PoPville has established itself as Washington’s leading platform for anonymous white property owners to embarrass themselves, but it’s not without its critics. So many in fact, that criticism of the neighborhood blog and its princely proprietor, Dan Silverman, has become its own local genre, with salvos shot across several mediums. Let’s rank them! After all, as the Simpson’s line goes: It’s very easy to criticize. Fun, too!

 

13  Make a Dan Silverman sticker that says Duke of Douche and slap it on the front of a stop sign in Bloomingdale

It’s not the most clever approach, and Stuck in DC doesn’t endorse slapping street stickers to the front of signs, but you have to give these “cool kids” some credit, because they really got under the Prince’s skin.  

 

12  Write something critical in the PoPville comments section

Ha! Good luck. Silverman is the city’s sultan of censorship, famed for deleting any comments that don’t jibe with his enthusiastic views of the city and its changes. And he has the trigger-happiest banhammer in town. Making a critical comment on PoPville is like slapping a Duke of Douche sticker on a sign in the Golden Triangle; it’s going to get removed before anyone knows it was there.

 

11  Tweet a particularly PoPpy PoPville post with the caption “Peak PoPville”

Repeat as necessary.

 

10  Showcase various ways of criticizing PoPville

Oooo, meta.

 

9  Start a column where you point out every PoPville post that wouldn’t be if a phone call had just been made

It’s not too late! So long as there’s scuttlebutt, this is a good idea. I mean, Joe’s Crab Shack, John’s Snow Crab, whatever, it’s going to be a crab place, okay?

 

8  Vote with your mouse and just stop going to PoPville

That’s hard though. How else are you going to stay one step ahead of the Chinese terrorist cell lurking in your local movie theater?

 

7  Tweet this

 

6  Play on the name Prince of Petworth

We’re fans of Knave of North Cleveland Park, but the best part of this feature is the Freedian lead in: Dan Silverman, the author of popular restaurant-evangelizing and pet-photo-collecting blog PoPville

 

5  Write a think piece about the commenters

And use it as a vehicle to insert subtly scathing lines like: PoPville’s publisher, Dan Silverman, rarely adds his own editorial voice to his voluminous posts, whether they concern flashy retail openings or grim reminders of urban life. Also to pimp the Prince for decamping to a neighborhood west of Rock Creek Park.

 

4  Dear PooPvillainville, Should I call 311, 911, or wage a relentless campaign of poop jokes and abstruse memes across multiple online mediums for years and years?

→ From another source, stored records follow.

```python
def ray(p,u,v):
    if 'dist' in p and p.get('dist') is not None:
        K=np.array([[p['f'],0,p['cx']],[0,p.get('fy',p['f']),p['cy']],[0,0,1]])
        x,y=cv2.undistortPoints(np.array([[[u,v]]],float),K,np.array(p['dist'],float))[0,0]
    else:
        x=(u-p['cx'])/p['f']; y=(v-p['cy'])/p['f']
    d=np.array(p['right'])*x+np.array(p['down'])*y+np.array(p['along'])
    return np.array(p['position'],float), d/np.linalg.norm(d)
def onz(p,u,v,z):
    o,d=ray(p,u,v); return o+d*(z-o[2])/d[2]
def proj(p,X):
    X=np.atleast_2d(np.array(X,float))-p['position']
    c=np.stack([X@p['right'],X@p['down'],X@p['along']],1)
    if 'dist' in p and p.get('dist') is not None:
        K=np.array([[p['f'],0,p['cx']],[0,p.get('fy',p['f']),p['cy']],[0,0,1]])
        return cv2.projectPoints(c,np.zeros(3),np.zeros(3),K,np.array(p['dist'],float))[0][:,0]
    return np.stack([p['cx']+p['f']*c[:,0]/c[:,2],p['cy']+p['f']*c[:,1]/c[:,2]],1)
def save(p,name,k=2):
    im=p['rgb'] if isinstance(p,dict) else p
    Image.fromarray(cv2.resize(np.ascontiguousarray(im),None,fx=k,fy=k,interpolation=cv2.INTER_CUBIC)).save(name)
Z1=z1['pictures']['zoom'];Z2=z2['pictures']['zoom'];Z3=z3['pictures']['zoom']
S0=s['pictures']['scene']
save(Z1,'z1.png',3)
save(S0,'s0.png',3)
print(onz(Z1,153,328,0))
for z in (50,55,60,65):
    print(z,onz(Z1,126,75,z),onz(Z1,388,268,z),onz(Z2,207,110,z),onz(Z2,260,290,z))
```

You’re doing the lord’s work, monkeyrotica.

 

3  Report on PoPville

Use your well-established local column or your position as a Washington-Area-Blog-Editor to cover PoPville’s instant reader classics like they’re real news.

 

2  Create your own neighborhood blog parodying PoPville’s urban inanity, then transition into a real site that displays greater journalistic integrity than your subject

RIP Titan of Trinidad

 

1  Record a rock n’ roll song

There was never any doubt about #1. Jack on Fire’s PoPville slam piece, Gotta Get That Silver, Man, is high local art, at once a scathing critique of PoPville’s racist and classist overtones and a catchy-as-fuck rock song with killer riffs. It’s two and a half dancy minutes of compact hate and I can’t get it out of my head.

Good shit:

Thinks he’s a prince
but he’s a jester
for realty kings
and their investors
a cheerleader of displacement
a ringmaster of desk top racists

And:

Welcome to the beautiful life
but only if you can pay the price
and if you cant, well so long
today you’re home
tomorrow you’re gone!

Jack on Fire’s forthcoming album WE SASS YOU SHAKE YR ASS is available December 4. I can’t wait.